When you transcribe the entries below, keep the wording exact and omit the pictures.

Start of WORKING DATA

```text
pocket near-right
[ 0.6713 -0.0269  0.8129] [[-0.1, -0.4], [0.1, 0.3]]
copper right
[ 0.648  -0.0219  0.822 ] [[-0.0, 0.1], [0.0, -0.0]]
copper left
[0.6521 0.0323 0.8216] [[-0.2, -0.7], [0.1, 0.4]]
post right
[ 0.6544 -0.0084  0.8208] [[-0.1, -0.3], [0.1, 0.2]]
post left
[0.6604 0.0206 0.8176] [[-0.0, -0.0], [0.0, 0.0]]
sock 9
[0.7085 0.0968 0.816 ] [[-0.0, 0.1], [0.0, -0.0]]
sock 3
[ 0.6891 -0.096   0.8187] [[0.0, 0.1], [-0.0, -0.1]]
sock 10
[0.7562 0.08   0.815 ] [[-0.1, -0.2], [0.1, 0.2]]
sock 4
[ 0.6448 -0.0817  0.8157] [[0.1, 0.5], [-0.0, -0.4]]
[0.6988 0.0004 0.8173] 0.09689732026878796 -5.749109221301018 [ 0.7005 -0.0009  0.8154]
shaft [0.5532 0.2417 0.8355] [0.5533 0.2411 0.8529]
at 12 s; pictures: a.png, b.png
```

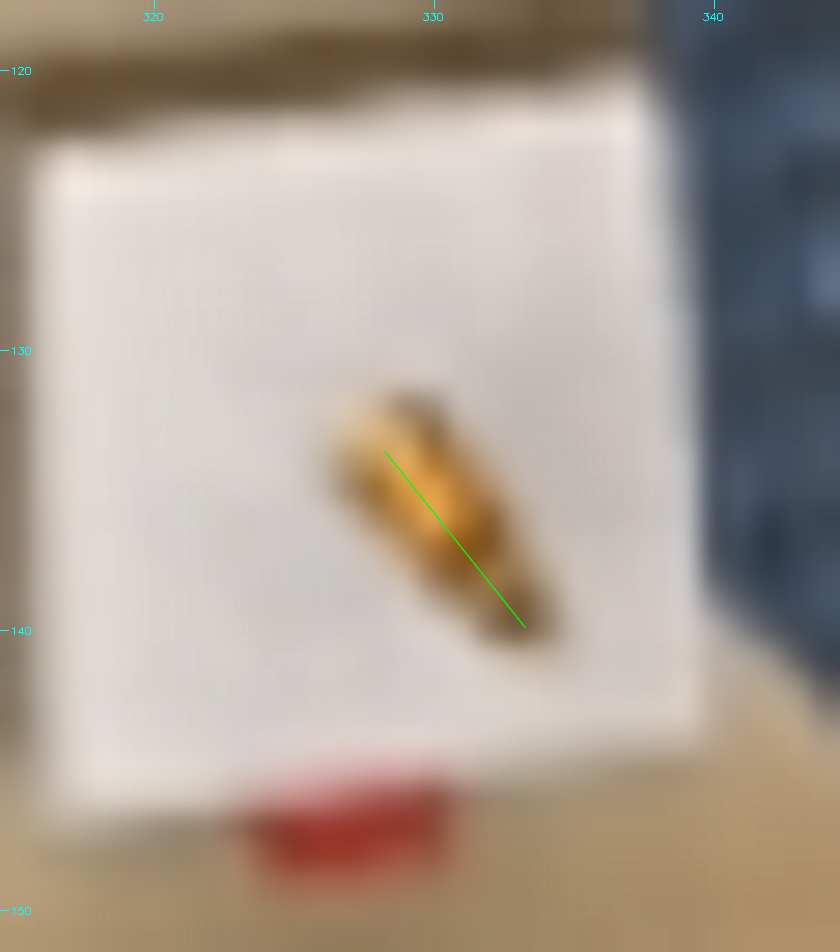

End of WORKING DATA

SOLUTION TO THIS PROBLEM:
```text
pocket near-right
[ 0.6713 -0.0269  0.8129] [[-0.1, -0.4], [0.1, 0.3]]
copper right
[ 0.648  -0.0219  0.822 ] [[-0.0, 0.1], [0.0, -0.0]]
copper left
[0.6521 0.0323 0.8216] [[-0.2, -0.7], [0.1, 0.4]]
post right
[ 0.6544 -0.0084  0.8208] [[-0.1, -0.3], [0.1, 0.2]]
post left
[0.6604 0.0206 0.8176] [[-0.0, -0.0], [0.0, 0.0]]
sock 9
[0.7085 0.0968 0.816 ] [[-0.0, 0.1], [0.0, -0.0]]
sock 3
[ 0.6891 -0.096   0.8187] [[0.0, 0.1], [-0.0, -0.1]]
sock 10
[0.7562 0.08   0.815 ] [[-0.1, -0.2], [0.1, 0.2]]
sock 4
[ 0.6448 -0.0817  0.8157] [[0.1, 0.5], [-0.0, -0.4]]
[0.6988 0.0004 0.8173] 0.09689732026878796 -5.749109221301018 [ 0.7005 -0.0009  0.8154]
shaft [0.5532 0.2417 0.8355] [0.5533 0.2411 0.8529]
at 12 s; pictures: a.png, b.png
```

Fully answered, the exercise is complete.